An Open Letter To All the Senior Citizens:
Out of all the places I've lived and visited, the senior citizen community in the Scottsdale/Phoenix metro area still remains the meanest and most rude of anywhere in America, (except New York maybe). The following perspective, while generalized, will have obvious exceptions and is merely my subjective view based on 20 years of varied experiences.
You can't drive properly, yet you insist on doing so, endangering the lives of everyone around you. You make right hand turns from the left hand lane, you drive 20mph BELOW the speed limit, your vision & hearing are already impaired, and don't even consider checking blind spots or rear-view mirrors, remaining oblivious to the rest of the world behind you, as we attempt to get around you or away from you for fear of our own safety.

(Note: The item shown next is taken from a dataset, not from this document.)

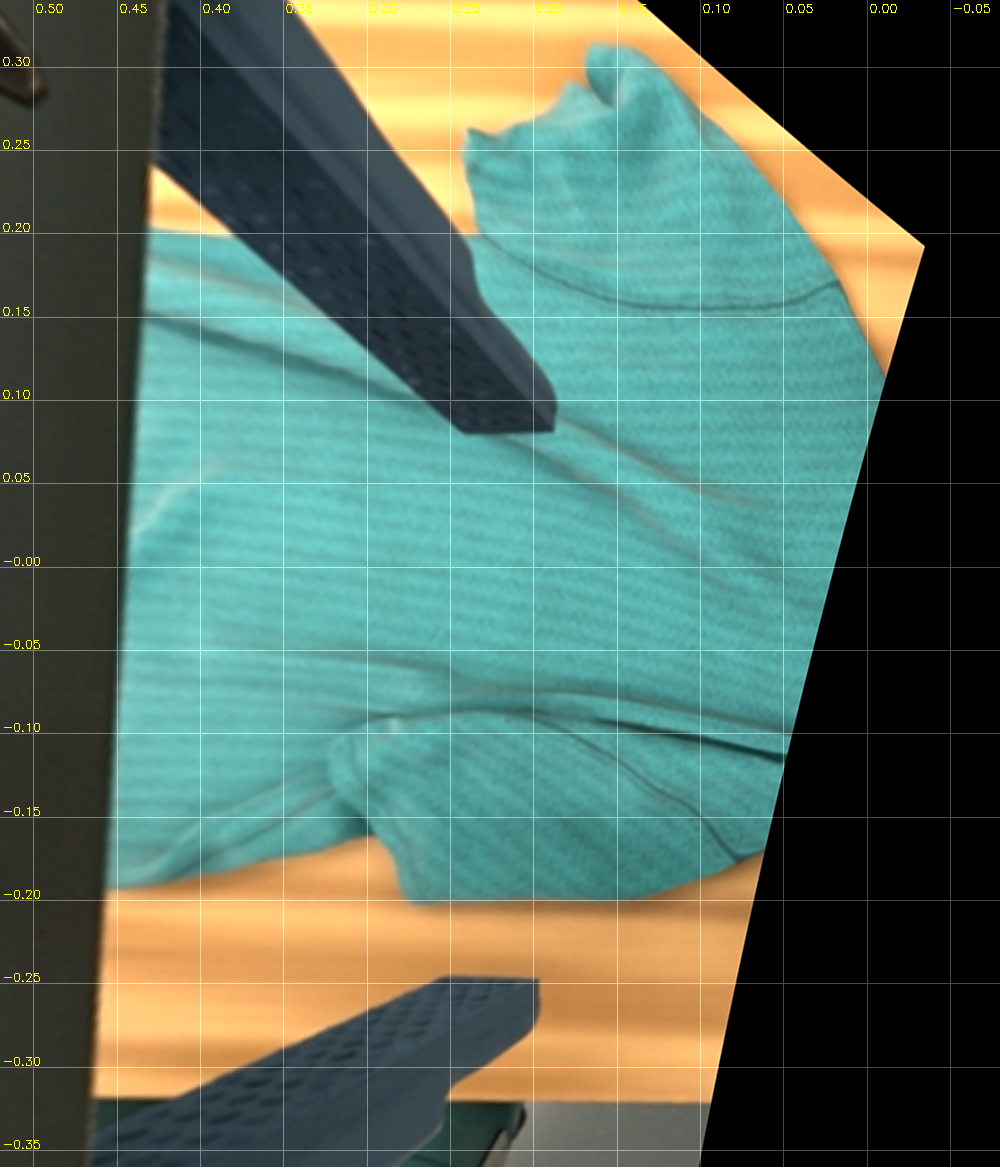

Parking lots are a whole other challenge entirely. How many times have we seen stories in the news of an elderly man or woman mistaking the gas pedal for the brake and then plowing through a storefront or wall or crowd of people, often resulting in serious injuries and fatalities? About as often as the people who try to drive their cars through flooded streets. Yet the MVD continues to only administer driving tests to 16 year olds, instead of the far more dangerous 80 year olds.

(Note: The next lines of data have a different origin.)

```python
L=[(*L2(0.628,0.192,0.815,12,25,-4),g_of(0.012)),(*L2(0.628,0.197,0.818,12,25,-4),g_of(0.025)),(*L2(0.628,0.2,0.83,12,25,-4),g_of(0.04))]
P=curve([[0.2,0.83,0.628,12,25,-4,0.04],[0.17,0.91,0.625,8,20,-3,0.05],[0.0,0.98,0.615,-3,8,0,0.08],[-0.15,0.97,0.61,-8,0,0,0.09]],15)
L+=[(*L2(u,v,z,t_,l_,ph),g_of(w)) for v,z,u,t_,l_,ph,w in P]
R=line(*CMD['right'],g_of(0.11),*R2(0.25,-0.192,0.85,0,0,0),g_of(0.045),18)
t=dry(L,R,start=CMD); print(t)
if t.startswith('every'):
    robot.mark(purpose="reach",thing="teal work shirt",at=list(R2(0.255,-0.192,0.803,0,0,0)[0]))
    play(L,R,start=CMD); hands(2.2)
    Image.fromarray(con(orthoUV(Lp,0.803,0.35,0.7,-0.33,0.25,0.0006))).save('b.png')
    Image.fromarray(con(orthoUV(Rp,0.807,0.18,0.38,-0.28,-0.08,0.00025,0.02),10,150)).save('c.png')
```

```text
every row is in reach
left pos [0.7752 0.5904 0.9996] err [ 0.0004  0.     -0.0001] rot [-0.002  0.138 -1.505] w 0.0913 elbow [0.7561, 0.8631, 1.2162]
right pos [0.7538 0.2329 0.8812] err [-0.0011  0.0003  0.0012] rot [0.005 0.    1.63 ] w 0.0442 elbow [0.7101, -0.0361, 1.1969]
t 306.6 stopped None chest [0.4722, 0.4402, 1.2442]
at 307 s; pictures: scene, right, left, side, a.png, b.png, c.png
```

When, or if, you ever reach your destination, most likely a store, restaurant, movie theater, etc., you seize this opportunity to torture every employee in sight with endless complaints and demands. We employees in customer service are trained to serve you and help you, which most of us are more than happy to do, but you seem to enjoy making it as difficult as possible. Take note: do not talk AT us as if we are your child, student, or personal assistant. While we are paid employees, we are not your personal punching bags or doormats for you to release whatever other frustrations you have in life upon us. In return, we will not treat you as bewildered blue-hairs looking to be coddled. You get what you give. Also, when you ask someone to 'check in the back' for an item you want, it can take quite a while to dig through a crowded warehouse full of heavy boxes to find it, so we'd appreciate if you didn't proceed to ask 5 other employees for the same thing every 10 seconds. Patience is a virtue. And when those 5 employees realize we're all looking for the same thing for 1 person, we get offended and stop searching because of your total lack of consideration by assuming we must be so incompetent to have made you wait longer than 5 seconds to be gratified.

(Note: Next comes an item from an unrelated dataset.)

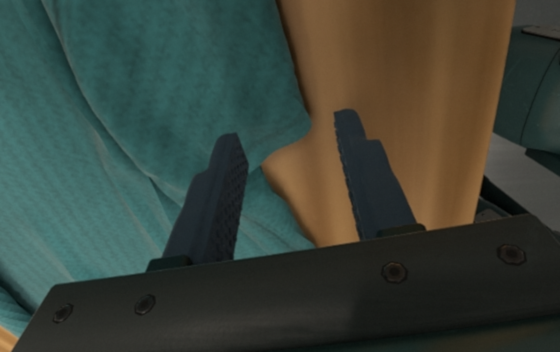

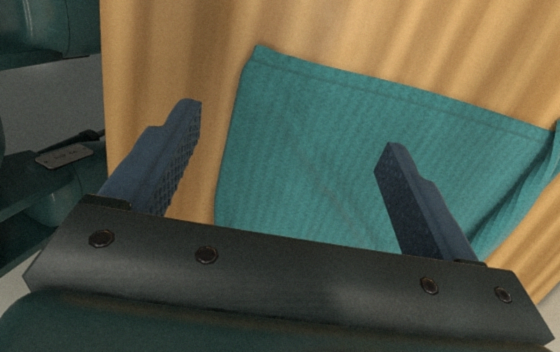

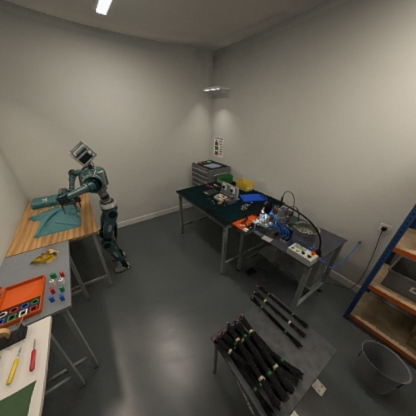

Clearly, some people who have never worked in customer service before have no idea what it's really like. It's not your neighborhood general store nowadays, it's big box chain stores, overstocked, unorganized and understaffed. Also, while most of us are required to wear name tags, it is entirely creepy when you, a complete stranger, addresses us by name as if we are friends. I'm not 'Jimmy Olson' from the malt shop on main street in 1956, I'd prefer to keep my identity private and just do my job. It's bad enough that we are on display for you to stare at while you wait in line, like we are monkeys in a zoo. Did you ever work in an office or cubicle? How would you like it if 10 people stood right behind you and stared at your every move while you tried to make a spreadsheet? Not so comfortable is it? Just let us do our jobs and save your complaints and demands until we have finished and you're still not satisfied.
You'll never actually be satisfied with anything, you'll always be condescending and you'll always be horrible drivers, I've come to accept these as facts of life. The world as you knew it has changed drastically beyond your means and comfort zones, as is to be expected with aging for all of us, but I felt compelled to write this perspective in the hopes that maybe one person will read it, recognize a part of themselves they weren't aware of, and perhaps try to change it or approach certain situations differently. And don't try to justify your sour attitudes by being a war vet or that you suffered through 'harder times'. You had World War I & II, we have Desert Storm/Iraq/Afghanistan/Iran, you had Pearl Harbor, we had 9/11! So those points of contention are no longer valid to current or future generations.
For the rest of you who just want to continue complaining the music is too loud, the line is too long, and demanding a $2 refund on some old can of soup you raided from your recently deceased friend's pantry, or acting entitled to preferential service, then not tipping or being gracious about it? Contemplate this: Who gets Social Security checks each month? You. Who gets Medicare & Medicaid services provided to them? You. Who gets to retire? You. And who currently gets their paychecks taxed to fund all of these luxuries that will most likely not exist by the time we would be eligible to use them ourselves?...The rest of us.